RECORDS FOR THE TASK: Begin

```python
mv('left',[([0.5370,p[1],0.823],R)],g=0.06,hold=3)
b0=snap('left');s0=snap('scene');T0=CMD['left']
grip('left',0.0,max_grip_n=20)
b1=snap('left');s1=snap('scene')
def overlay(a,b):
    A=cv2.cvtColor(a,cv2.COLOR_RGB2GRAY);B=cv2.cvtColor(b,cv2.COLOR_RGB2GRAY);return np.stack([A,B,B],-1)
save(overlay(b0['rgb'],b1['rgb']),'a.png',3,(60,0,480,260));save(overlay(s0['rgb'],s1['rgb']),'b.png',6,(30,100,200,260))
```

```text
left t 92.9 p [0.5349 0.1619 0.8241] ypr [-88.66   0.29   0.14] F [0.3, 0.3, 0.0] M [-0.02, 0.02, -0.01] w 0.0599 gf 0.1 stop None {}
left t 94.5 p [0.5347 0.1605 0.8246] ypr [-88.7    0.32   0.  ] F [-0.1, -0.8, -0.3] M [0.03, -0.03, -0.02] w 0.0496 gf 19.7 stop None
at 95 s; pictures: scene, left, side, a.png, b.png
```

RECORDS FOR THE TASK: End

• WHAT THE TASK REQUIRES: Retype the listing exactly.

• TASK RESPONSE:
```python
mv('left',[([0.5370,p[1],0.823],R)],g=0.06,hold=3)
b0=snap('left');s0=snap('scene');T0=CMD['left']
grip('left',0.0,max_grip_n=20)
b1=snap('left');s1=snap('scene')
def overlay(a,b):
    A=cv2.cvtColor(a,cv2.COLOR_RGB2GRAY);B=cv2.cvtColor(b,cv2.COLOR_RGB2GRAY);return np.stack([A,B,B],-1)
save(overlay(b0['rgb'],b1['rgb']),'a.png',3,(60,0,480,260));save(overlay(s0['rgb'],s1['rgb']),'b.png',6,(30,100,200,260))
```

```text
left t 92.9 p [0.5349 0.1619 0.8241] ypr [-88.66   0.29   0.14] F [0.3, 0.3, 0.0] M [-0.02, 0.02, -0.01] w 0.0599 gf 0.1 stop None {}
left t 94.5 p [0.5347 0.1605 0.8246] ypr [-88.7    0.32   0.  ] F [-0.1, -0.8, -0.3] M [0.03, -0.03, -0.02] w 0.0496 gf 19.7 stop None
at 95 s; pictures: scene, left, side, a.png, b.png
```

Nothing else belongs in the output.